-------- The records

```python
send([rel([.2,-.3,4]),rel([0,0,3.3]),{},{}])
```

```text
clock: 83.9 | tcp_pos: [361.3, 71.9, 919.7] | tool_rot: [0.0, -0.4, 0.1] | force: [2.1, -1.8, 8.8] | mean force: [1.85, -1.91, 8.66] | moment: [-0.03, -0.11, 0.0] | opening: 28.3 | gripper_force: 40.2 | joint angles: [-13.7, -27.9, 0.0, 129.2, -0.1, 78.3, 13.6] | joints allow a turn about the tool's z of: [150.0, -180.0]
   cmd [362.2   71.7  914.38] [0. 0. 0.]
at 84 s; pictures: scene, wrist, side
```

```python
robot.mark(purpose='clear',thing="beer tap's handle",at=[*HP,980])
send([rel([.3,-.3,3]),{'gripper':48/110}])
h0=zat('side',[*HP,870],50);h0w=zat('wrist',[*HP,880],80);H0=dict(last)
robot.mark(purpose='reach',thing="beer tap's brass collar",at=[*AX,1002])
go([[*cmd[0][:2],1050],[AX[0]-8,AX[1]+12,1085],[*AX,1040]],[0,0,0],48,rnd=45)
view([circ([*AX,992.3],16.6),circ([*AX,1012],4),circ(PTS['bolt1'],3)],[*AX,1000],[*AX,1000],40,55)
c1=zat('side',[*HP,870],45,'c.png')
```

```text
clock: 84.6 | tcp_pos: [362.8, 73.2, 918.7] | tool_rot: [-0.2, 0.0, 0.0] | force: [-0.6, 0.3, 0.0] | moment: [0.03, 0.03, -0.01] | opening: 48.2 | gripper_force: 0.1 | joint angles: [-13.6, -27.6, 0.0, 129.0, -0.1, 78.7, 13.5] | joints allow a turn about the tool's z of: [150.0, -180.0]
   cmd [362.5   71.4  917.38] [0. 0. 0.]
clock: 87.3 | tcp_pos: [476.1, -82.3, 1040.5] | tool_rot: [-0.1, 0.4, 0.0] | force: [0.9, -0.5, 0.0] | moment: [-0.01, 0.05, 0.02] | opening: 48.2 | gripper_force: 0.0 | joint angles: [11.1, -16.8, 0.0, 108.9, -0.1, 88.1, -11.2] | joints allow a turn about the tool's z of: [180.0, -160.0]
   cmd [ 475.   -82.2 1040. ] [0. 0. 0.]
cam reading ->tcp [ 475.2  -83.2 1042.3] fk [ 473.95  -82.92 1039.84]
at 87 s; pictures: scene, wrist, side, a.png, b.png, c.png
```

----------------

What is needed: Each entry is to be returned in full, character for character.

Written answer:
```python
send([rel([.2,-.3,4]),rel([0,0,3.3]),{},{}])
```

```text
clock: 83.9 | tcp_pos: [361.3, 71.9, 919.7] | tool_rot: [0.0, -0.4, 0.1] | force: [2.1, -1.8, 8.8] | mean force: [1.85, -1.91, 8.66] | moment: [-0.03, -0.11, 0.0] | opening: 28.3 | gripper_force: 40.2 | joint angles: [-13.7, -27.9, 0.0, 129.2, -0.1, 78.3, 13.6] | joints allow a turn about the tool's z of: [150.0, -180.0]
   cmd [362.2   71.7  914.38] [0. 0. 0.]
at 84 s; pictures: scene, wrist, side
```

```python
robot.mark(purpose='clear',thing="beer tap's handle",at=[*HP,980])
send([rel([.3,-.3,3]),{'gripper':48/110}])
h0=zat('side',[*HP,870],50);h0w=zat('wrist',[*HP,880],80);H0=dict(last)
robot.mark(purpose='reach',thing="beer tap's brass collar",at=[*AX,1002])
go([[*cmd[0][:2],1050],[AX[0]-8,AX[1]+12,1085],[*AX,1040]],[0,0,0],48,rnd=45)
view([circ([*AX,992.3],16.6),circ([*AX,1012],4),circ(PTS['bolt1'],3)],[*AX,1000],[*AX,1000],40,55)
c1=zat('side',[*HP,870],45,'c.png')
```

```text
clock: 84.6 | tcp_pos: [362.8, 73.2, 918.7] | tool_rot: [-0.2, 0.0, 0.0] | force: [-0.6, 0.3, 0.0] | moment: [0.03, 0.03, -0.01] | opening: 48.2 | gripper_force: 0.1 | joint angles: [-13.6, -27.6, 0.0, 129.0, -0.1, 78.7, 13.5] | joints allow a turn about the tool's z of: [150.0, -180.0]
   cmd [362.5   71.4  917.38] [0. 0. 0.]
clock: 87.3 | tcp_pos: [476.1, -82.3, 1040.5] | tool_rot: [-0.1, 0.4, 0.0] | force: [0.9, -0.5, 0.0] | moment: [-0.01, 0.05, 0.02] | opening: 48.2 | gripper_force: 0.0 | joint angles: [11.1, -16.8, 0.0, 108.9, -0.1, 88.1, -11.2] | joints allow a turn about the tool's z of: [180.0, -160.0]
   cmd [ 475.   -82.2 1040. ] [0. 0. 0.]
cam reading ->tcp [ 475.2  -83.2 1042.3] fk [ 473.95  -82.92 1039.84]
at 87 s; pictures: scene, wrist, side, a.png, b.png, c.png
```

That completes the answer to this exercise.